When did the two of you iron out your differences?

Jessie put “Do Yourself a Favor” on his Shockadellica album and we sold 400,000 copies, which was good for me. Bobby Z [a bandmate of Prince from 1978 to 1986] gave a party one day, and that’s where we made up. We sat down and talked, and we were cool again.

Were you in contact with Prince in recent years?

No, the last time I seen Prince was in Las Vegas at the 3121 Club at the Rio [All-Star Hotel & Casino] in 2007. I went to one of his rehearsals and said hello to him. And it wasn’t like it was before. I could tell he had changed. I thought that maybe when he saw me that he would be happy and give me a hug or something. And it was just very plain. It was like, “Hi.” And I went, “Hey man, what’s up?” And that was it. Show business definitely had an effect on him. But nevertheless, he was one of the best. I might not have liked all the things he has done in his career. And some things might have disappointed me. But I still love him.

Did you go to the private family service after Prince was cremated?

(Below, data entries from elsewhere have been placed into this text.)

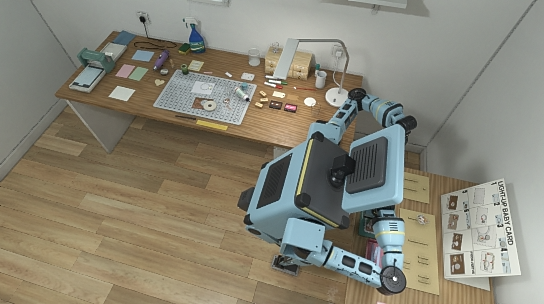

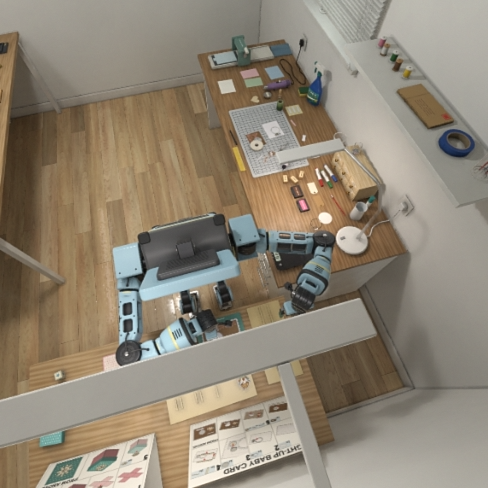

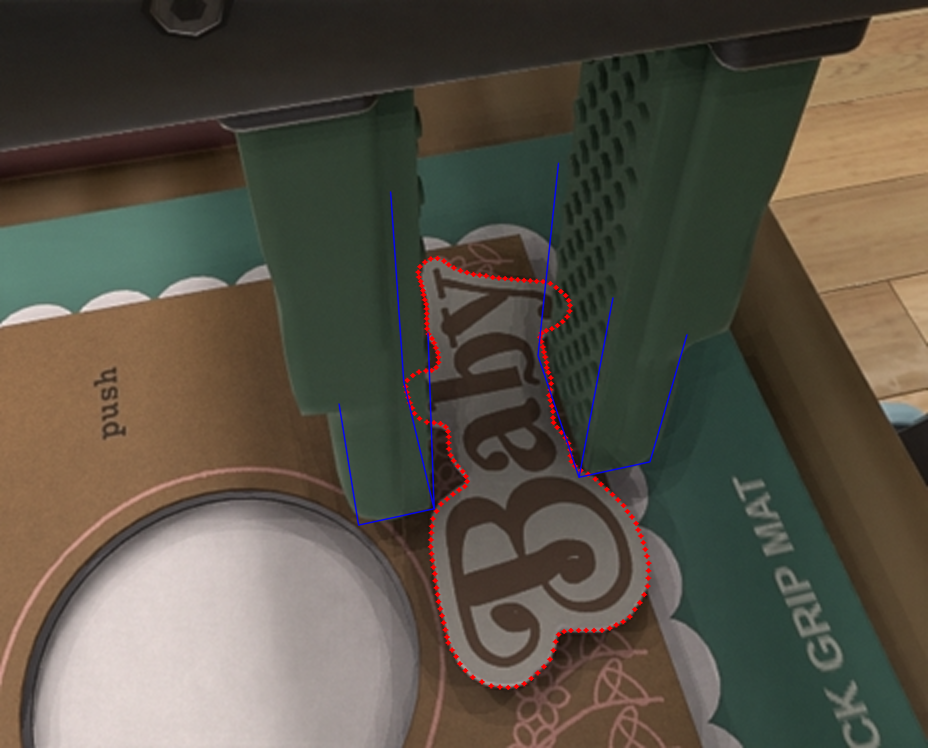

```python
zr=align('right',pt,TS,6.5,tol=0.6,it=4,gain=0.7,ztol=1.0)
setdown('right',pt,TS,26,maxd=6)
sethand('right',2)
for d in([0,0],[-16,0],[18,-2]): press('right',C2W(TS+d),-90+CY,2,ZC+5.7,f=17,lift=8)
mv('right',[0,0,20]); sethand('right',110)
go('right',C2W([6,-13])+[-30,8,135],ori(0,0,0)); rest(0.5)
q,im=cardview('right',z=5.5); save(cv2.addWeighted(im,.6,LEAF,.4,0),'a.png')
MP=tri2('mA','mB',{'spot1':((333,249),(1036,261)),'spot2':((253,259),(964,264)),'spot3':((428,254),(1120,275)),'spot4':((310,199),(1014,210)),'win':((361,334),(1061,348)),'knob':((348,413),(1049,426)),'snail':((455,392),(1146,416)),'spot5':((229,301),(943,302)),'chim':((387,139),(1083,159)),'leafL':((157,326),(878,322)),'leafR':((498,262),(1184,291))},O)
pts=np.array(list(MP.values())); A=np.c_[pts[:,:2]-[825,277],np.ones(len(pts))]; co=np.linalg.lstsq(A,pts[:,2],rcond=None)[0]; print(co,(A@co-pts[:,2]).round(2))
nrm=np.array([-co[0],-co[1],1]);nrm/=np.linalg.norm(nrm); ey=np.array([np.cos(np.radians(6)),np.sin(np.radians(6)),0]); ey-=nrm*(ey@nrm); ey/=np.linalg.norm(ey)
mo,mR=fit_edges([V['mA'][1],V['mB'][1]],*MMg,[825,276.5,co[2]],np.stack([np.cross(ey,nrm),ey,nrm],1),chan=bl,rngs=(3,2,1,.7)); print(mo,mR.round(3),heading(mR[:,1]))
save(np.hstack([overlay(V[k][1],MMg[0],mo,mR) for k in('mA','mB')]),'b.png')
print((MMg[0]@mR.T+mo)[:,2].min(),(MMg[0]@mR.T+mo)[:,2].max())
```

No, I didn’t go to any of the memorials. I couldn’t do it. I just couldn’t. But I wanna do my own tribute. I know there are gonna be a lot of people in a lot of bands who want to do the same thing, but all of my members are still here. 94 East is still out there. This is the first band Prince played with in the recording studio on a professional level. So I wanna get something going, but we have to find a guitarist that could play Prince’s guitar parts [laughs]. I have the master recording that I own, so I can solo out his guitar parts for someone to learn if they can learn it. So we’ll just have to see what happens.